Koubaye comprit que Gabdam tenait le rôle de chef de village. Officiellement, le village était dirigé par un seigneur à la tête de la garnison. Officieusement, Gabdam était le véritable chef, celui que tous écoutaient et qui prenait les décisions.
La lumière baissa en ce début d’après-midi. Le grand-père regarda le ciel.
   - Va chercher l’âne, Koubaye. Nous allons aller nous mettre à l’abri.
Koubaye partit en courant. Les autres marchands faisaient de même, rangeant leurs affaires rapidement. Alors que la neige commençait à tomber, le marché se vida. Koubaye suivit son grand-père qui le guida vers l’auberge.
Ils y arrivèrent sous un vent glacial. Le grand-père fit le tour par la cour pour mettre l’âne à l’abri et le soulager de sa charge. La salle commune était bien occupée. D’autres marchands avaient, eux aussi, préférer ne pas tenter le voyage alors que la neige s’annonçait. Ils discutaient plus ou moins bruyamment. Le grand-père alla se mettre assez loin de la cheminée. Koubaye fut déçu. Il aurait préféré bénéficier de la chaleur du feu. Au lieu de cela, il se retrouva près d’une fenêtre dans un courant d’air froid. Gabdam officiait derrière son comptoir discutant avec les gens tout en donnant ses ordres. Une servante leur apporta deux écuelles fumantes. Cela réveilla la faim de Koubaye. Il mangea vite. Cela amusa son grand père qui lui donna quelques conseils pour éviter les brûlures. Il comprenait son petit-fils. Depuis le matin, ils n'avaient avalé que quelques gâteaux. C’était une soupe épaisse faite de viande et de pâtes. Elle chauffait le corps et remplissait l’estomac. Koubaye la termina bien avant son grand-père, malgré les brûlures. Il repoussa son assiette et regarda autour de lui. Non loin, il y avait quelques hommes discutant de chevaux et de courses autour d’un pichet d’alcool.

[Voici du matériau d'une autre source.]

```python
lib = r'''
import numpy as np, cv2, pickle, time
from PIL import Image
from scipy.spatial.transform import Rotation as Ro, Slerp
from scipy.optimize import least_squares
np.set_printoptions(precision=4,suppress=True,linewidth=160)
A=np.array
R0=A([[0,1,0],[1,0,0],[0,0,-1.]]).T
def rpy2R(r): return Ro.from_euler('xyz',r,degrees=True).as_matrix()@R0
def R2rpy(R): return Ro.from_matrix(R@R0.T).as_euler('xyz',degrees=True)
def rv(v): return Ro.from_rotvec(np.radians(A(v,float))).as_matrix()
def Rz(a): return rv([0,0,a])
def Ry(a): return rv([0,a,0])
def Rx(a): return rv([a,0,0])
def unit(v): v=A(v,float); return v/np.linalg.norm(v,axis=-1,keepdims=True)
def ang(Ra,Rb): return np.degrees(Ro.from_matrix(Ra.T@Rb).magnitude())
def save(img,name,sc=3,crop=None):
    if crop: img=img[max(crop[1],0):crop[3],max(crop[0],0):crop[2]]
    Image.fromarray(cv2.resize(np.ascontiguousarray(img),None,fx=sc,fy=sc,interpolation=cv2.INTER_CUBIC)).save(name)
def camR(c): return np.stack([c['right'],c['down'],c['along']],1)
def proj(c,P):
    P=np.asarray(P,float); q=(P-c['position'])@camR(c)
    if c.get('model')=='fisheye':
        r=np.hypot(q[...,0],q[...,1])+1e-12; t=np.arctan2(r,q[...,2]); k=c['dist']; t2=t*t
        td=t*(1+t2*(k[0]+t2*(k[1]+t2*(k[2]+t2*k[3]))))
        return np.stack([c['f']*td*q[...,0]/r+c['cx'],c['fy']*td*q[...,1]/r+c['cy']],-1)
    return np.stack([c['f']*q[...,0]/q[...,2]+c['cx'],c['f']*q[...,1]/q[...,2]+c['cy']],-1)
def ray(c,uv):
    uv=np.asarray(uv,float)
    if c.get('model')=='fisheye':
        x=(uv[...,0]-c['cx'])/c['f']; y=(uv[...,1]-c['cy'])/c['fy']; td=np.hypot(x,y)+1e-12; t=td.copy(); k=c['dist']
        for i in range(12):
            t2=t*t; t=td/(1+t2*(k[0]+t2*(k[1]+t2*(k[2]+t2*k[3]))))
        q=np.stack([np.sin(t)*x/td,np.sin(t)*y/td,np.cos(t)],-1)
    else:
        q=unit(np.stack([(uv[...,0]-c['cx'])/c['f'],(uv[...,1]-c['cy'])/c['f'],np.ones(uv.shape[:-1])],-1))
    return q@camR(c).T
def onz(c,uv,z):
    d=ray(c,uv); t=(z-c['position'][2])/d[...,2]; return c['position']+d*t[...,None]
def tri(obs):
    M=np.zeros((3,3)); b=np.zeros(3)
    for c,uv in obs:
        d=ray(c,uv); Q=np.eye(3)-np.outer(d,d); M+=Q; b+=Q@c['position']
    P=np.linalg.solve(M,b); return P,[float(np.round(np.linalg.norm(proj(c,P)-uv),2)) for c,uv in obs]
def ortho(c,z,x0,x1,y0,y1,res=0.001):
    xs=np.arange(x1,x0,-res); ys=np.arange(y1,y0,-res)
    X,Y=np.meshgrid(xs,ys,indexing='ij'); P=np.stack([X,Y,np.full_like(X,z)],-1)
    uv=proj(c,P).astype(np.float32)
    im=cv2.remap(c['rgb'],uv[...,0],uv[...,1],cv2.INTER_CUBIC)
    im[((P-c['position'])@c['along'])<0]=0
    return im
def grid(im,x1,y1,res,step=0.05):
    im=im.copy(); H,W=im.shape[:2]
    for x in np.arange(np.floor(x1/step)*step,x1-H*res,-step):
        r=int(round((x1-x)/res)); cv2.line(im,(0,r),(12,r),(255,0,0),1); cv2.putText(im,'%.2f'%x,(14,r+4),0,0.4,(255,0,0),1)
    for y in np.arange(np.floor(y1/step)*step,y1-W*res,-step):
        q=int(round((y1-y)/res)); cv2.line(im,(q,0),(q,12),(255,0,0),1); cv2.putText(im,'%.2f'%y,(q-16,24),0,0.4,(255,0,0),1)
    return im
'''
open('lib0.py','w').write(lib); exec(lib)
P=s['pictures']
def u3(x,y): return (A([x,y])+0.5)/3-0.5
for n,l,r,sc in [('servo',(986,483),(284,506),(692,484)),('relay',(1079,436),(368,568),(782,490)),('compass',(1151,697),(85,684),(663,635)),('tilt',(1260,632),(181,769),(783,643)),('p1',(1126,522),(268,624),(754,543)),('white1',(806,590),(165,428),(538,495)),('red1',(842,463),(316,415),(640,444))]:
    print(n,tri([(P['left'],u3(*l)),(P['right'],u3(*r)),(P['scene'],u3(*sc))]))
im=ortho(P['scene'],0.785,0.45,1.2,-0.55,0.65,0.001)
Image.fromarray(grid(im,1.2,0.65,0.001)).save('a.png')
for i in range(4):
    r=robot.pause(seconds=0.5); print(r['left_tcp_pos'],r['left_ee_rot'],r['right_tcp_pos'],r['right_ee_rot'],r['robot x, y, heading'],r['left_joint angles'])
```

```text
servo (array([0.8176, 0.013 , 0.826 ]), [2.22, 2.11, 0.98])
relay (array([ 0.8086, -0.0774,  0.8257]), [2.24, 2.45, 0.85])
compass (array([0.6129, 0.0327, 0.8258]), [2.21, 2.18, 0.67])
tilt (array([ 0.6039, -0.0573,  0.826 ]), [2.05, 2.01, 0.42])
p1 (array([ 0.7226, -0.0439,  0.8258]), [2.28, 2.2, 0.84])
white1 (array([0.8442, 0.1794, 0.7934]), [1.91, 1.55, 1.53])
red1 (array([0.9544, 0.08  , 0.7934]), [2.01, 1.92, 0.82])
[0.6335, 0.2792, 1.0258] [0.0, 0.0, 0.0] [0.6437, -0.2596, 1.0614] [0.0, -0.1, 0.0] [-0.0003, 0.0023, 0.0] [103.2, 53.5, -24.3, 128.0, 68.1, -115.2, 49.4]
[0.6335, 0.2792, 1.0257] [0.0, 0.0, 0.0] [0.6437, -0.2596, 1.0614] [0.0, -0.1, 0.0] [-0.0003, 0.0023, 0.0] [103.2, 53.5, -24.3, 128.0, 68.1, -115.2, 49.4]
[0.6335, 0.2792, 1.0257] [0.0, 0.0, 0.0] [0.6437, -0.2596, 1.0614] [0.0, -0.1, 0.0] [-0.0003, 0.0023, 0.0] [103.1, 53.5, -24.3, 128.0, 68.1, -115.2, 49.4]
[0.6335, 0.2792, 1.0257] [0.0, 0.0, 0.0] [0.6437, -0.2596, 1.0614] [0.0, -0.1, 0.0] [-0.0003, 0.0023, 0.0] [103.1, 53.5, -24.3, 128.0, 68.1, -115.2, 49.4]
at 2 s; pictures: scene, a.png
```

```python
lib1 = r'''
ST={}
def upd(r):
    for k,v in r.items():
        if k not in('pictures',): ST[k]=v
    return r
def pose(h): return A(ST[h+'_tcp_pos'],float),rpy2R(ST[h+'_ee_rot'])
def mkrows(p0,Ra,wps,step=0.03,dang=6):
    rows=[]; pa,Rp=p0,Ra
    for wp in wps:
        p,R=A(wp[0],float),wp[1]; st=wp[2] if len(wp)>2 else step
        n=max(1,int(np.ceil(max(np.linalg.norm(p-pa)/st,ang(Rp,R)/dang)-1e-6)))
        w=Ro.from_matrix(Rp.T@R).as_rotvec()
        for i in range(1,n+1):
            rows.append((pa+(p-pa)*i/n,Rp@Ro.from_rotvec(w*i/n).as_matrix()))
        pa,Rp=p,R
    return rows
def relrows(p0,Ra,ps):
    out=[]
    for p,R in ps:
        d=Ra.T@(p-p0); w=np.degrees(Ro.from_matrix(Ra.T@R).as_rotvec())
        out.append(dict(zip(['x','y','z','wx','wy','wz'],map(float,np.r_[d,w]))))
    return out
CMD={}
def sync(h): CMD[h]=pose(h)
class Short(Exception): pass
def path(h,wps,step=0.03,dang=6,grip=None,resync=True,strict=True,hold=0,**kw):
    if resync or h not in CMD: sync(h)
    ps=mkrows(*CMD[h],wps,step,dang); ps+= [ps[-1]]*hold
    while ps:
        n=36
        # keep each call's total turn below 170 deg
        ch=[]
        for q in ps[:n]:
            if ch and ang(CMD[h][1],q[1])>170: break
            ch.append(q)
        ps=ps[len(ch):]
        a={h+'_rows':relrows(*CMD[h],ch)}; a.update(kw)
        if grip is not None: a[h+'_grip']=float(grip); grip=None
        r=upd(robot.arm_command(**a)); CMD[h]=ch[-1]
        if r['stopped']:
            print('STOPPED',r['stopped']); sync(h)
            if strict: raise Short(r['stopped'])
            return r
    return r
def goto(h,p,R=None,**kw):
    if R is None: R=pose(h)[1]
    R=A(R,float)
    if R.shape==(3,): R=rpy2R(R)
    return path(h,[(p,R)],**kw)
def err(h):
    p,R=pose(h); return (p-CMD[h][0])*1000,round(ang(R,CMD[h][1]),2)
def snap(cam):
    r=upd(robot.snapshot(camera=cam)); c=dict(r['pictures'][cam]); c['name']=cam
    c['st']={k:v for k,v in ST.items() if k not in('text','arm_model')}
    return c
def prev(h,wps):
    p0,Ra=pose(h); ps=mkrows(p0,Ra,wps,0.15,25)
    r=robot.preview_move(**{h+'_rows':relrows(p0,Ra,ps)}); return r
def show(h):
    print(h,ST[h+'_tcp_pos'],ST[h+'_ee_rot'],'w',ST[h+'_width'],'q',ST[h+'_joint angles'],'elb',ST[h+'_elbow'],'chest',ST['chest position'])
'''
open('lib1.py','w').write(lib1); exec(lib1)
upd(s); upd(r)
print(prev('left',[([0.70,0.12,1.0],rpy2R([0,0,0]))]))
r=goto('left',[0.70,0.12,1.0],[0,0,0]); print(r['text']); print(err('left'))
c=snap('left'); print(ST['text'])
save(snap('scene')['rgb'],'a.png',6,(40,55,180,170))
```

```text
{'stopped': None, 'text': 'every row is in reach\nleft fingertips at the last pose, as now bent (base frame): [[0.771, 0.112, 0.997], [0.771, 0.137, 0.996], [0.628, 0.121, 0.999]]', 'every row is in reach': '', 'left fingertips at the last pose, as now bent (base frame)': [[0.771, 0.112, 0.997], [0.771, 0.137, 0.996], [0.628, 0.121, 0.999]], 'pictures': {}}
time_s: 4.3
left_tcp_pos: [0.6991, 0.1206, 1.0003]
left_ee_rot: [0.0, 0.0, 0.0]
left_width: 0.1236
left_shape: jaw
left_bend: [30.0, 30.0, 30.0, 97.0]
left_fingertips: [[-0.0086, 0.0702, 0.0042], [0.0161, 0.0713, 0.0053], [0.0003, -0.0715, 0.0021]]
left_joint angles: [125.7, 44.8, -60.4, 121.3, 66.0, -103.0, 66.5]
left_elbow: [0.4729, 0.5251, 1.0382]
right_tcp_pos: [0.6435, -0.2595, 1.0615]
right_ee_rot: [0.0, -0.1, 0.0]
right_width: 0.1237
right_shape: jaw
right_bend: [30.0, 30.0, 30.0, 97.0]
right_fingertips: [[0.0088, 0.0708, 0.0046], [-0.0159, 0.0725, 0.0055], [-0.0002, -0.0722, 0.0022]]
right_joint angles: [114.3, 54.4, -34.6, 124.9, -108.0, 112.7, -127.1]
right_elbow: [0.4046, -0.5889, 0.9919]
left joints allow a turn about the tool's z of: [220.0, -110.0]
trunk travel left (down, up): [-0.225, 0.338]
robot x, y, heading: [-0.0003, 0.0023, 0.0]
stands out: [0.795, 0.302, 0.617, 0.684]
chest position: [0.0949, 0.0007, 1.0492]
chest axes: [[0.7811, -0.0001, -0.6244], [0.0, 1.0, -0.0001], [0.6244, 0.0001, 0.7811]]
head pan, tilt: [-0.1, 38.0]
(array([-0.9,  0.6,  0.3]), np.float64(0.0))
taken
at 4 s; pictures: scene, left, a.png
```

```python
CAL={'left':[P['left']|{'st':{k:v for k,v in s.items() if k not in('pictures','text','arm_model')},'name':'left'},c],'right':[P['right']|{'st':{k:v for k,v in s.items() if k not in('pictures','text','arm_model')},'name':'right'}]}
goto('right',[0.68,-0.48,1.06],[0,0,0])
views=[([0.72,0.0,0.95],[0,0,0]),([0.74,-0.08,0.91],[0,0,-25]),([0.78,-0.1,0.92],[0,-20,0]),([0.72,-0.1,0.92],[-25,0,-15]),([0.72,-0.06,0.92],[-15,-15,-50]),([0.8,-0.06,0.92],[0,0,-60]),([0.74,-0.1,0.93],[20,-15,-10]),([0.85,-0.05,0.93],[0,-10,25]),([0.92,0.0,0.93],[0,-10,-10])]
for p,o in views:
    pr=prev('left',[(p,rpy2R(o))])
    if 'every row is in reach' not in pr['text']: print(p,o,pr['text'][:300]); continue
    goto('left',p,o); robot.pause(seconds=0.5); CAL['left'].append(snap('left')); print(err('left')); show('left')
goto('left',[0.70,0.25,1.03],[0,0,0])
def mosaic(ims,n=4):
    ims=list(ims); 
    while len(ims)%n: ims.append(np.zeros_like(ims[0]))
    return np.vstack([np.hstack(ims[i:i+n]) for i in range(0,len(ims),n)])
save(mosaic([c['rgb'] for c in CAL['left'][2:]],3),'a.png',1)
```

Un peu plus loin, deux personnes mangeaient tout en parlant de la route à faire et des traces de loups qu’ils avaient vues. Près de l’autre fenêtre, il reconnut des marchands qu’il avait vus le matin. Il en vit d’autres encore plus près du feu ou du comptoir. De nouveau, il soupira regrettant le choix de son grand-père. La fenêtre fermait mal. Il l’examina pour voir comment se protéger du froid. Il remarqua la lourde tenture aux couleurs sombres et fanées. Koubaye se leva pour aller la tirer. Son grand-père le regarda faire sans s’interrompre. Une servante passa près de leur table alors que Koubaye revenait s'asseoir. Elle posa le pichet sur la table d’à côté, saluée par les cris de satisfaction. En revenant, elle ramassa l’assiette vide en demandant s’il en voulait une autre. Koubaye fit oui de la tête et son grand-père acquiesça.
   - Prends le temps de manger, Koubaye. Nous ne repartons que demain...
Koubaye se força à ralentir le rythme. La servante était revenue avec l’eau de vie. Elle posa une petite bouteille devant le grand-père avec un gobelet :
   - C’est le patron qui vous l’offre !
Le grand-père remplit son verre et le leva en faisant un signe de tête à Gabdam, qui lui fit un sourire en retour. Après l’avoir bu, il se pencha vers Koubaye :
   - Maintenant tu peux ou rester là, ou aller te coucher. J’ai vu quelques amis, je vais aller les saluer.
Koubaye fit oui de la tête et regarda partir son grand-père. Il savait ce que ça voulait dire. Les grandes personnes allaient discuter des heures sur les méfaits des seigneurs, les récoltes ou les troupeaux. Il préférait encore aller dormir.